III. Beweiswürdigung:

1. Das Verwaltungsgericht Wien hat Beweis erhoben durch Einsichtnahme in den Verwaltungsakt, Würdigung des Beschwerdevorbringens und der vom Beschwerdeführer vorgelegten Unterlagen. Ferner hat das Verwaltungsgericht Wien verschiedene Registerauszüge (Sozialversicherungsdaten, Firmenbuch) eingeholt. Am 07.03.2025 führte das Verwaltungsgericht Wien eine öffentliche mündliche Verhandlung durch, in deren Rahmen der Beschwerdeführer als Partei und C. D. (Arbeitgeber des Beschwerdeführers) als Zeuge einvernommen wurden. Die belangte Behörde entsendete keinen Vertreter zur mündlichen Verhandlung.

2. Die Feststellungen zum Verfahrensgang ergeben sich aus der Aktenlage. Ebenso beruhen die Feststellungen zu den personenbezogenen Verhältnissen des Beschwerdeführers auf der Aktenlage bzw. den aktenkundigen personenstandsrechtlichen Dokumenten und den damit im Einklang stehenden Angaben des Beschwerdeführers in der mündlichen Verhandlung.

3. Die Feststellungen zur (strafgerichtlichen) Unbescholtenheit des Beschwerdeführers, zur verwaltungsstrafrechtlichen Vormerkung nach dem KFG, sowie dazu, dass keine Tatsachen vorliegen, die die Annahme rechtfertigen, dass er einen verfassungsgefährdenden Angriff gemäß § 6 Abs. 2 SNG begehen werde, ergeben sich aus der insoweit unstrittigen Aktenlage. Gleiches gilt für die Feststellung, wonach der Beschwerdeführer seit Dezember 2015 Inhaber einer Waffenbesitzkarte ist.

4. Die Feststellungen zu dem Verfahren betreffend den Antrag des Beschwerdeführers auf Ausstellung eines Waffenpasses im Jahr 2020 ergeben sich ebenfalls aus dem insofern unstrittigen Inhalt des vorgelegten verwaltungsbehördlichen Aktes.

5. Die Feststellung zur Selbstständigkeit des Beschwerdeführers ergeben sich aus einem hg. eingeholten Auszug aus dem Firmenbuch sowie den damit im Einklang stehenden Angaben des Beschwerdeführers in der mündlichen Verhandlung.

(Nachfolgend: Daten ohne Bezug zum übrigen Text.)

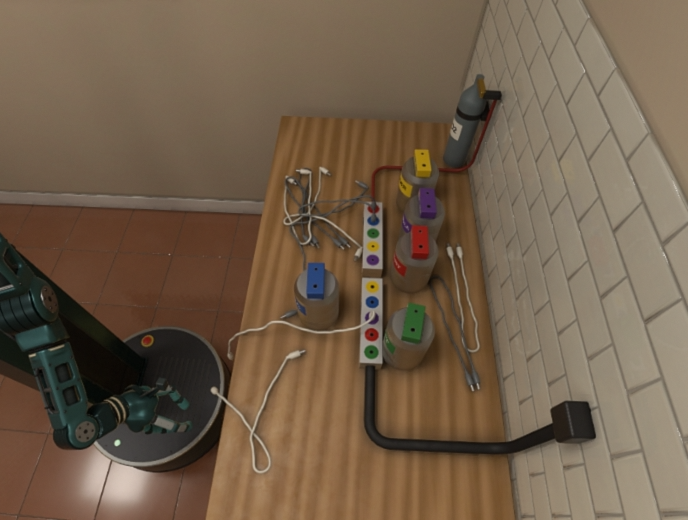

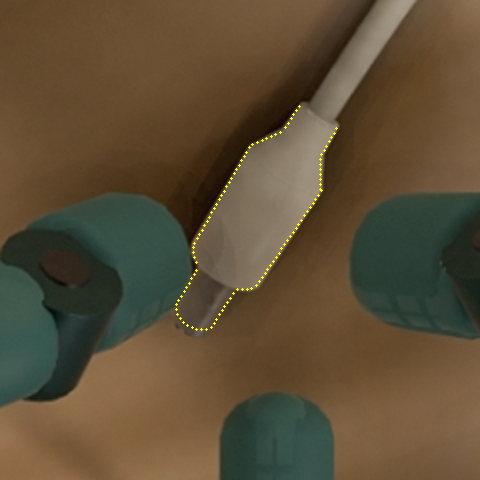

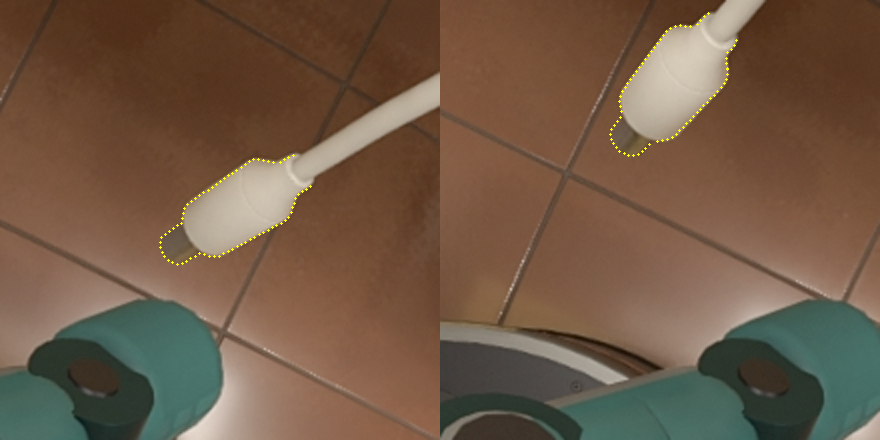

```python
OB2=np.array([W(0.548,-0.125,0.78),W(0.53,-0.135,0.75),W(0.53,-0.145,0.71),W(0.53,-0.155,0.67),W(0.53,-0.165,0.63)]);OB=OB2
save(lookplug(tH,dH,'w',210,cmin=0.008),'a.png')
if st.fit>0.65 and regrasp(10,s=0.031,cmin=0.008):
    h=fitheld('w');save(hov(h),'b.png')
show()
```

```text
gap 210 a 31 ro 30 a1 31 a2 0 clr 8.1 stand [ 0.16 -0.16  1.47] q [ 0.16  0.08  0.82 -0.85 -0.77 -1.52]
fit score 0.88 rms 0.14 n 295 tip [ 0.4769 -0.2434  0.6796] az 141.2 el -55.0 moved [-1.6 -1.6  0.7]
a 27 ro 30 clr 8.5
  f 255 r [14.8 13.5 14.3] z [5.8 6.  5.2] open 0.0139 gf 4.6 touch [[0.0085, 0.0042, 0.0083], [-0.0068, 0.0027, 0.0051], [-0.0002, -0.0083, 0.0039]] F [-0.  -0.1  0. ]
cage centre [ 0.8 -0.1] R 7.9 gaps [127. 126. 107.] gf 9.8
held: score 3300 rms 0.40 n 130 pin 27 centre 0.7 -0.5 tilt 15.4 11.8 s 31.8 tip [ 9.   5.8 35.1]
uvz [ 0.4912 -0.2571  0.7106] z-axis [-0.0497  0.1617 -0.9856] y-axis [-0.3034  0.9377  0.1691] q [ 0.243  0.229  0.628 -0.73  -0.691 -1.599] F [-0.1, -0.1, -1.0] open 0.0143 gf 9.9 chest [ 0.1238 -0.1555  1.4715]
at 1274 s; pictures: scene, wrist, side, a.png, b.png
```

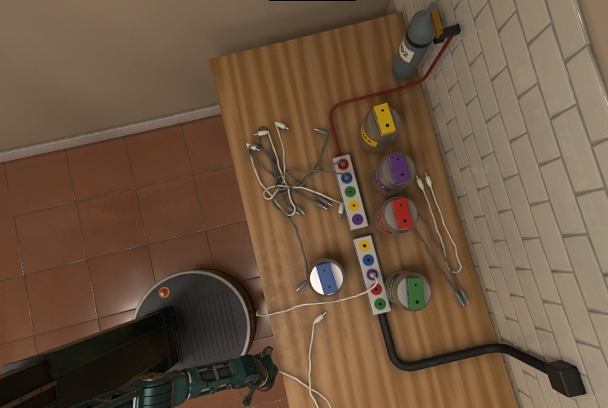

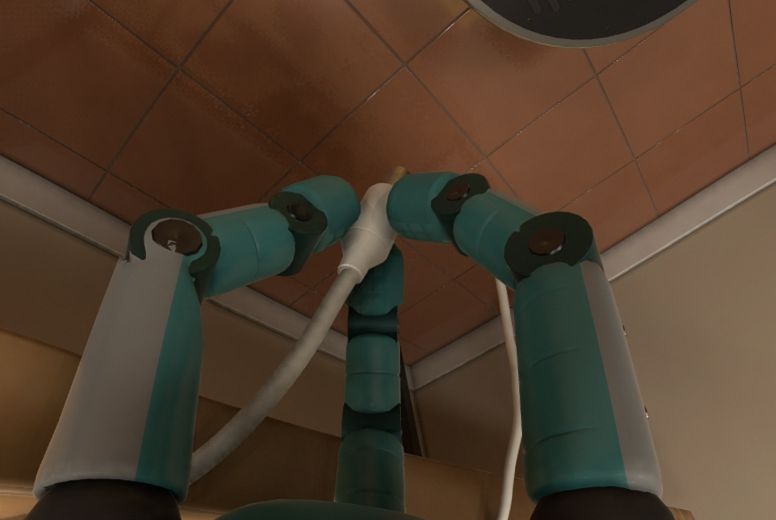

6. Die Feststellungen zur beruflichen Tätigkeit des Beschwerdeführers bei der Detektei D. als Berufsdetektivassistent ergeben sich aus dessen eigenen Angaben sowie der damit im Einklang stehenden Angaben des Zeugen C. D. in der mündlichen Verhandlung am 07.03.2025, einem eingeholten Versicherungsdatenauszug sowie den aktenkundigen Schreiben der Detektei D. vom 12.06.2024 und vom 05.08.2024, in welchen die Beschäftigung des Beschwerdeführers als Berufsdetektivassistent bestätigt wird.

Das Tätigkeitsfeld der Detektei D. sowie die Anzahl der Mitarbeiter ergibt sich aus den dahingehenden glaubhaften Angaben des Zeugen D. in der mündlichen Verhandlung.

Hinsichtlich des Beschäftigungsausmaßes und der aktuellen Aufgaben des Beschwerdeführers bei der Detektei D. wurden den Feststellungen die Angaben des Beschwerdeführers in der mündlichen Verhandlung zugrunde gelegt. Der Zeuge C. D. konnte hierzu in der mündlichen Verhandlung keine konkreten Angaben machen, sondern gab lediglich an, dass ihm "nichts einfalle", was der Beschwerdeführer in den letzten zwei Jahren für ihn gemacht hätte.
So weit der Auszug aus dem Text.